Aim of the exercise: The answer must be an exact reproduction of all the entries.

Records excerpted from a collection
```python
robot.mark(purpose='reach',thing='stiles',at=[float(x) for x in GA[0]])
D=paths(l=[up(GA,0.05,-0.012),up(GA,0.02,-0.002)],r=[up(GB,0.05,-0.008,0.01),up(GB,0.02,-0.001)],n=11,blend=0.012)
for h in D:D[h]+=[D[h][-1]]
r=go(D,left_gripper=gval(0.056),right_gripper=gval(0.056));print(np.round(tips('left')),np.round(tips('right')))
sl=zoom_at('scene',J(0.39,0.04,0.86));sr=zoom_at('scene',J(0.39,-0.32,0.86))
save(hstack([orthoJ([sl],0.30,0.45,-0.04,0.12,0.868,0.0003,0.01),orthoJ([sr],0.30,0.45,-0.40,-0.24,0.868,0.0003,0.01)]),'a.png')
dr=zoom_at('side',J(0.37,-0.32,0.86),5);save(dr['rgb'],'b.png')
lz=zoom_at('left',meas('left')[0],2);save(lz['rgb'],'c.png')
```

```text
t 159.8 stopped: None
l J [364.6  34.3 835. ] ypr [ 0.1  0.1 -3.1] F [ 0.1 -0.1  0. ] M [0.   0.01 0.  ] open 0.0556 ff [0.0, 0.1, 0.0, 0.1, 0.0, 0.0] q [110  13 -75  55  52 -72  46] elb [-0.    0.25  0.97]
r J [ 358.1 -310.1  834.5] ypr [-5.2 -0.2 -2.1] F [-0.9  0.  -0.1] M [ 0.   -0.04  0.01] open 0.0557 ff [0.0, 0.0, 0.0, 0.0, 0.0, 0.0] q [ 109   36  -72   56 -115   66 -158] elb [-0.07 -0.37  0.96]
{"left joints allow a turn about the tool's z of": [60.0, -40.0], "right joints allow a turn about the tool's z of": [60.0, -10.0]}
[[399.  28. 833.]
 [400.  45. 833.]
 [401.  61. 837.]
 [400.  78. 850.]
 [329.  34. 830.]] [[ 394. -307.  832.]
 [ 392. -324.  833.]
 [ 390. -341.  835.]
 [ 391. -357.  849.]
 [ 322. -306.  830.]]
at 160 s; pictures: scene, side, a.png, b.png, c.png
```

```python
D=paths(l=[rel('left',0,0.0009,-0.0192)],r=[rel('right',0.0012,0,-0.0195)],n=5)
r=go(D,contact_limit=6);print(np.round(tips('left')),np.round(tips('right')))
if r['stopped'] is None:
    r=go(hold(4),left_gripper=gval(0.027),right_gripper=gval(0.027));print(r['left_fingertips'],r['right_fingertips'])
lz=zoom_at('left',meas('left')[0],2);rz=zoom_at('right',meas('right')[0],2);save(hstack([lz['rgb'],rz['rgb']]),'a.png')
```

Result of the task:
```python
robot.mark(purpose='reach',thing='stiles',at=[float(x) for x in GA[0]])
D=paths(l=[up(GA,0.05,-0.012),up(GA,0.02,-0.002)],r=[up(GB,0.05,-0.008,0.01),up(GB,0.02,-0.001)],n=11,blend=0.012)
for h in D:D[h]+=[D[h][-1]]
r=go(D,left_gripper=gval(0.056),right_gripper=gval(0.056));print(np.round(tips('left')),np.round(tips('right')))
sl=zoom_at('scene',J(0.39,0.04,0.86));sr=zoom_at('scene',J(0.39,-0.32,0.86))
save(hstack([orthoJ([sl],0.30,0.45,-0.04,0.12,0.868,0.0003,0.01),orthoJ([sr],0.30,0.45,-0.40,-0.24,0.868,0.0003,0.01)]),'a.png')
dr=zoom_at('side',J(0.37,-0.32,0.86),5);save(dr['rgb'],'b.png')
lz=zoom_at('left',meas('left')[0],2);save(lz['rgb'],'c.png')
```

```text
t 159.8 stopped: None
l J [364.6  34.3 835. ] ypr [ 0.1  0.1 -3.1] F [ 0.1 -0.1  0. ] M [0.   0.01 0.  ] open 0.0556 ff [0.0, 0.1, 0.0, 0.1, 0.0, 0.0] q [110  13 -75  55  52 -72  46] elb [-0.    0.25  0.97]
r J [ 358.1 -310.1  834.5] ypr [-5.2 -0.2 -2.1] F [-0.9  0.  -0.1] M [ 0.   -0.04  0.01] open 0.0557 ff [0.0, 0.0, 0.0, 0.0, 0.0, 0.0] q [ 109   36  -72   56 -115   66 -158] elb [-0.07 -0.37  0.96]
{"left joints allow a turn about the tool's z of": [60.0, -40.0], "right joints allow a turn about the tool's z of": [60.0, -10.0]}
[[399.  28. 833.]
 [400.  45. 833.]
 [401.  61. 837.]
 [400.  78. 850.]
 [329.  34. 830.]] [[ 394. -307.  832.]
 [ 392. -324.  833.]
 [ 390. -341.  835.]
 [ 391. -357.  849.]
 [ 322. -306.  830.]]
at 160 s; pictures: scene, side, a.png, b.png, c.png
```

```python
D=paths(l=[rel('left',0,0.0009,-0.0192)],r=[rel('right',0.0012,0,-0.0195)],n=5)
r=go(D,contact_limit=6);print(np.round(tips('left')),np.round(tips('right')))
if r['stopped'] is None:
    r=go(hold(4),left_gripper=gval(0.027),right_gripper=gval(0.027));print(r['left_fingertips'],r['right_fingertips'])
lz=zoom_at('left',meas('left')[0],2);rz=zoom_at('right',meas('right')[0],2);save(hstack([lz['rgb'],rz['rgb']]),'a.png')
```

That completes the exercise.